Tinnitus Habituation

Tinnitus Habituation

Tinnitus Habituation

We will discuss the types of habituation therapies that are available and what we like to do in our clinic in Minnesota.

A bakery Example of Habituation, which we wish we didn’t have!

An easy example of habituation is when you first walk into a bakery you smell the delicious smells of baking. If you worked in the bakery or were there for a long time, you would no longer smell the bakery as you have habituated to the buttery deliciousness. In this case, it is not a bad response of smelling deliciousness as we would like to keep smelling. But you get the point.

Habituation for something we don’t want

Because we don’t like tinnitus and the constant ringing in our ears, we want the sound to go away. The more we want the sound to go away and that it doesn’t go away we have a response that is less than desirable. The response can increase our stress, cause anxiety, and distract us from the good things in life.
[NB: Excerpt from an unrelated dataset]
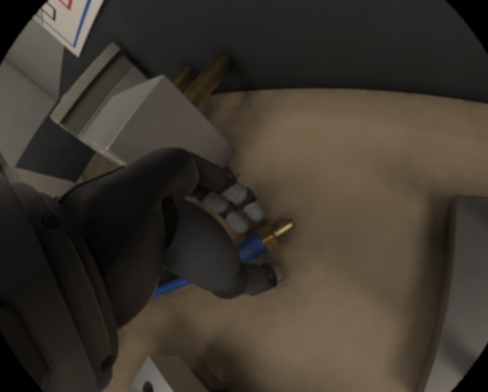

Because of the constant ringing, if not mindful of the stressful emotional response, it can turn into other undesirable, unhealthy outcomes.

Habituation therapy for tinnitus is when we work on trying to “ignore” or like in the case of the bakery, not hear (smell) the ringing anymore after some time.

We want to learn how to live with tinnitus in a mindful manner. In this definition, we talk about habituation as a psychological response to something that causes emotion or disruption in a person’s behavior. We would like the emotional response to be of calming nature to not worry about what is being heard in the case of tinnitus.
Habituation in tinnitus is then the addition of some other “sound” that floods the response to ignore the undesirable sound of the tinnitus.

Here are some of the following “sounds” that can help habituate to the undesirable.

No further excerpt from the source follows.